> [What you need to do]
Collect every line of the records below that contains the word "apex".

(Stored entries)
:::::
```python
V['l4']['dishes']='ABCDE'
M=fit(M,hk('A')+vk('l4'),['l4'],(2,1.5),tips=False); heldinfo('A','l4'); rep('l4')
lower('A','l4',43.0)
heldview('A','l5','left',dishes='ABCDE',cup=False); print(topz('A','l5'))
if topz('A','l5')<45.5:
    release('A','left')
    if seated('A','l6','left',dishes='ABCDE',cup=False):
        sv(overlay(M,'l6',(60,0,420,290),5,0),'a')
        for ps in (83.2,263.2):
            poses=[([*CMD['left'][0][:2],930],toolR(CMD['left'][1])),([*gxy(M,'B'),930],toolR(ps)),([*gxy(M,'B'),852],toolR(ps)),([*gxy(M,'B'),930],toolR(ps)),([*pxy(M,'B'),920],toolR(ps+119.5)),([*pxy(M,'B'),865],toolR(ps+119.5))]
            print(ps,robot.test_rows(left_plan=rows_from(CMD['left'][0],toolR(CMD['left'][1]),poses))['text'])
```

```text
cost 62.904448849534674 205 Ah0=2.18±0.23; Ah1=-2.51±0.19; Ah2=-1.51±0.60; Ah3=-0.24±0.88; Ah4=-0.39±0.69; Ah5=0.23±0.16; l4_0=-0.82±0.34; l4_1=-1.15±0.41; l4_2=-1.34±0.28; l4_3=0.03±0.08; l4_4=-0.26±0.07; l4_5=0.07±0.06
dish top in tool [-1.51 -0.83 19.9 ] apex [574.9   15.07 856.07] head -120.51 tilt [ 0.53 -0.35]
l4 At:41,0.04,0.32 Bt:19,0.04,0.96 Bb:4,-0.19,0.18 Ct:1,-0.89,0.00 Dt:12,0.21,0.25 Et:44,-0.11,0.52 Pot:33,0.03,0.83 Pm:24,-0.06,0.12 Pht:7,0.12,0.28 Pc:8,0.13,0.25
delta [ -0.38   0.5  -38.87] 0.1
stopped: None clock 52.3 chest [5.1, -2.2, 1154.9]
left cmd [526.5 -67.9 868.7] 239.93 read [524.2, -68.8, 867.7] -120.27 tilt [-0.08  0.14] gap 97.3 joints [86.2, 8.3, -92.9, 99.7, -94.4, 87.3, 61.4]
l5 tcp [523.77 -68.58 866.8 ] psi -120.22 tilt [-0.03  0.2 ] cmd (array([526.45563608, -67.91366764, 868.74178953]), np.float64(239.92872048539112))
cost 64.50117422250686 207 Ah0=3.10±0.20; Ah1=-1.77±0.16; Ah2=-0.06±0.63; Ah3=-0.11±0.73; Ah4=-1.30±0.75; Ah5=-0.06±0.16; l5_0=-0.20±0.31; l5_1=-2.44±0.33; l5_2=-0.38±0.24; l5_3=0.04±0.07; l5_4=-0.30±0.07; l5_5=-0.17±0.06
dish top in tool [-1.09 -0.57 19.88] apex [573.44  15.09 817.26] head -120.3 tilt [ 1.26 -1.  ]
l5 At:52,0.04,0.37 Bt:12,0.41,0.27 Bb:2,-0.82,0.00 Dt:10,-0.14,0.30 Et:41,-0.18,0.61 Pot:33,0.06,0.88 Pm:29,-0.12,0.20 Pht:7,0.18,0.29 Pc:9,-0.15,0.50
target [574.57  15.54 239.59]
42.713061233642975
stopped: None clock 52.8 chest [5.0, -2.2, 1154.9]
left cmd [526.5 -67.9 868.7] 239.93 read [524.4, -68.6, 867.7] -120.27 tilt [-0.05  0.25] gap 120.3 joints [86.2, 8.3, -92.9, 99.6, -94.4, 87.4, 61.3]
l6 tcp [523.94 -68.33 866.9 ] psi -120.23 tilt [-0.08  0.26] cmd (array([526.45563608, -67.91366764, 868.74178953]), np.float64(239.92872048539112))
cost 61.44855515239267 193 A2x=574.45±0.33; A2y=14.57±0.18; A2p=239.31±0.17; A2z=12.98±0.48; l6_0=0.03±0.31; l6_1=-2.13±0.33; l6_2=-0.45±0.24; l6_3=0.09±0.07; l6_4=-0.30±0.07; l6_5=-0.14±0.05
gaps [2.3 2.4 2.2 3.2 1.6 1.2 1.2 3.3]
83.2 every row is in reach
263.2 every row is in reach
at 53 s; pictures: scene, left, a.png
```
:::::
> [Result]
dish top in tool [-1.51 -0.83 19.9 ] apex [574.9   15.07 856.07] head -120.51 tilt [ 0.53 -0.35]
dish top in tool [-1.09 -0.57 19.88] apex [573.44  15.09 817.26] head -120.3 tilt [ 1.26 -1.  ]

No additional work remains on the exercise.